N博士の猫

N博士の猫
                          -修.

 「N博士、その猫どうしたんですか?」
 投資家のエージェントはN博士のラボを再び訪れていた。N博士は重力制御の権威であり、そして千年に一度の天才と言われていた。そして最近、遂に重力制御を完成させ、投資家に大きなリターンを与えることができた。その結果、投資家は更なるリターンを期待して、新しいラボと潤沢な研究費を与えていた。エージェントは定期的にN博士のもとを訪問して、新たな研究成果がないか確かめていたのだ。

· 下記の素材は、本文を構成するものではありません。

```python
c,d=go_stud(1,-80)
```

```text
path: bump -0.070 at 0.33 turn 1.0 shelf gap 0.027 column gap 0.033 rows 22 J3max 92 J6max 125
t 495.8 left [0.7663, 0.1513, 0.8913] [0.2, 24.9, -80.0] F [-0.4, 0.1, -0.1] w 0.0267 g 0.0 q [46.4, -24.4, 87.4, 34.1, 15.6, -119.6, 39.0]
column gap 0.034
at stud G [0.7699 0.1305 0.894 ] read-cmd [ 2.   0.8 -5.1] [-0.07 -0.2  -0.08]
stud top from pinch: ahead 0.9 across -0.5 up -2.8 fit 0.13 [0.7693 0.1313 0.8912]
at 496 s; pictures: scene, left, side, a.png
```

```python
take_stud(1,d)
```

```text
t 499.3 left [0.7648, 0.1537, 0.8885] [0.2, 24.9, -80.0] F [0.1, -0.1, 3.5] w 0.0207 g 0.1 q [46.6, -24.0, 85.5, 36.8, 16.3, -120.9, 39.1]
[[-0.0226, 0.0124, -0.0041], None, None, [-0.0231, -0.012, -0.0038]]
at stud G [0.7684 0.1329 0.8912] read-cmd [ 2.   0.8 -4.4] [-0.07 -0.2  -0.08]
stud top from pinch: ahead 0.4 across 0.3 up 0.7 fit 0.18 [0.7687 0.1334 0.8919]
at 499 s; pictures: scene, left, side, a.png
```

 「この猫は近所のペットショップで売っていたものだ。」
 N博士の膝の上には小さな三毛猫が眠っていた。
 「いや、それより、またどうして猫を飼う気になったんですか?」
 N博士は猫を優しく撫でながら答えた。
 「あー、理由か。理由は2つある。一つは、前に作った研究サポートロボットがうまく動くようになったためだ。
 「ワープの研究を手伝わせる予定だった『Nダッシュ』ですね。いったい、どんな手を使って研究を再開させたんですか?」
 「うむ、いい質問だ。わしの知り合いに心理学者が居るのだが、そいつからロボットに自信を持たせるのが良いだろうとアドバイスをもらったのだ。そこでロボットに『君ならできる。大丈夫だ。』などと声を掛けておったら、無事、ワープの研究に戻ってくれたのだ。」
 「そうなんですね。これで研究が進みますね。」
 エージェントは、研究サポートロボット「Nダッシュ」はN博士の考え方や行動パターンをシミュレートしているが、心理学者はN博士の性格を熟知しているのだろうと思った。もし、今度N博士が研究に行き詰まったら、自分もN博士に自信を持たせる言葉を掛けてみようとほくそ笑んだ。